Entre el destrozo generalizado que los siglos perpetraron en Creta, en el que colaboraron los terremotos, los romanos, los piratas árabes, los iconoclastas turcos y los bombarderos alemanes, los más bellos restos corresponden a lo que se ha salvado: los monasterios y las iglesias refugiados en las alturas del interior, la huella persistente de Bizancio. La mayoría de las ciudades y pueblo sufrieron un acoso histórico más o menos equilibrado por unos y otros invasores, pero la ocupación nazi durante la Segunda Guerra Mundial, y las duras represalias a las que sometió a la isla por su rebeldía fue la que provocó el mayor destrozo.
De aquella masacre se medio salvaron dos ciudades que representan lo mejor de la mezcla entre Venecia y Turquía: La Canea y Rethymnon. Al principio, la belleza impar de la primera nos ensombreció un poco el brillo de la segunda. Como todo, hemos aprendido a amar ahora sus calles estrechas, sus minaretes y la luz que el sol sabe inventarse en sus esquinas, o cuando se refleja en los tonos crema de las sillas y mesas de los innumerables restaurantes en la calle. No hace mucho, paseamos su soledad lluviosa y fría en invierno. Hace menos, nos reconciliamos con el calor mientras la gente tomaba aliento bajo la sombra de su gran Fortezza, el mayor castillo que construyeron los venecianos en el Mediterráneo en su época.
Y Rethymnon tiene también, lo sabéis, un puertecito veneciano que, como manda la cronología de la Historia, corona y cierra un esbelto faro turco, continuación en piedra clara de un espigón. Y nos gusta, cada vez que volvemos a esta ciudad, rendirle la visita al faro, buscar la mejor foto, grabar como un Monet digital, las diferentes horas del día sobre su cilíndrica e iluminada figura.
Como en La Canea, los muelles rebosan de restaurantes, ofertantes únicos de esa oportunidad que es comer o cenar junto a las barcas. Pero a diferencia de aquella ciudad, en Rethymnon no hay apenas espacio para caminar, y los pequeños huecos parecen conducir al turista hasta las garras del camarero que te ofrece su carta como la almadraba conduce el atún hasta el copo. Afortunadamente, a los humanos aún nos queda la capacidad de decir que no, y seguir nuestro caminar hacia establecimientos algo más alejados y menos pensados para el guiri.

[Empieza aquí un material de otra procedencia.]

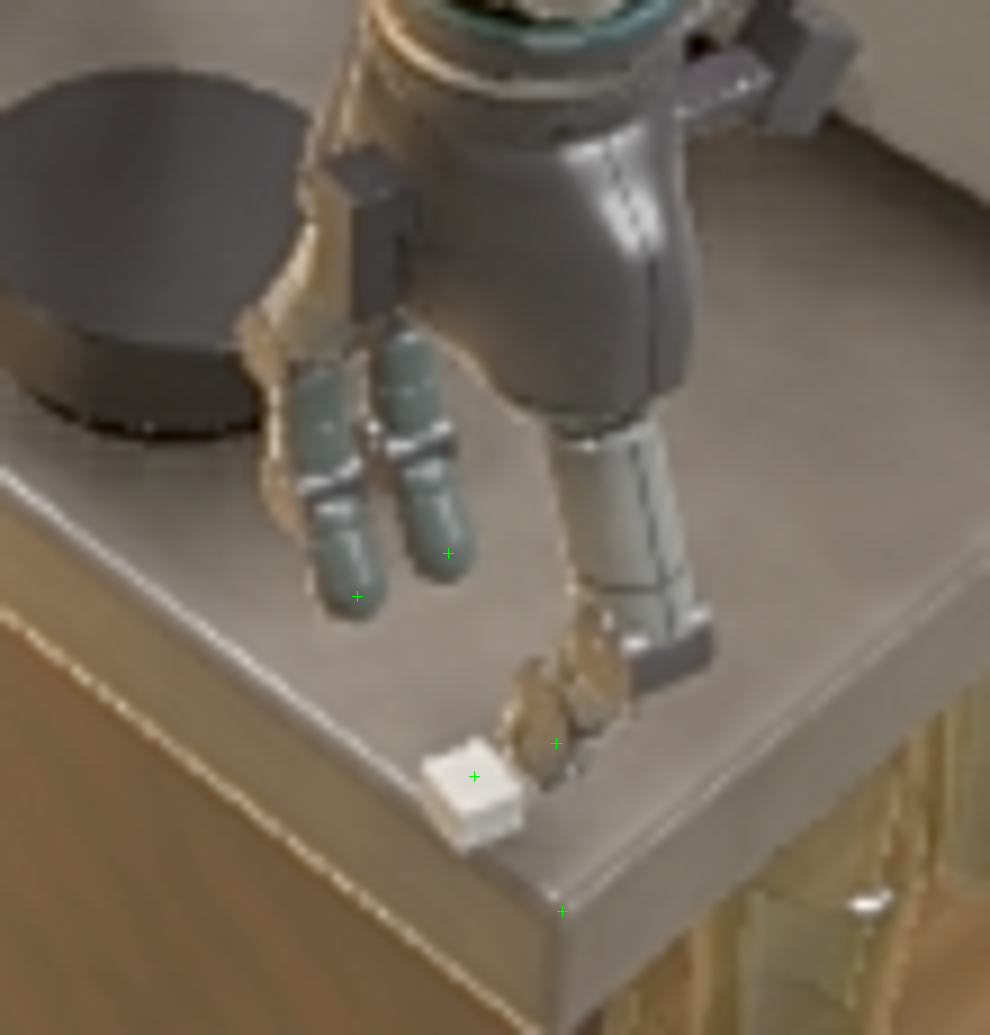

Tiene Rethymnon un turismo numeroso y diríase que fiel, que llena su hermosa playa urbana y los kilómetros de arena que cubren la costa hacia el este. Por la noche, el recogido y pequeño casco antiguo acoge a miles de ellos en las decenas de restaurantes y tabernas, en las bien dispuestas terrazas que prometen noches inolvidables. Por todo eso, volvimos a la hermosa ciudad el pasado septiembre, por eso lo repetimos aquí.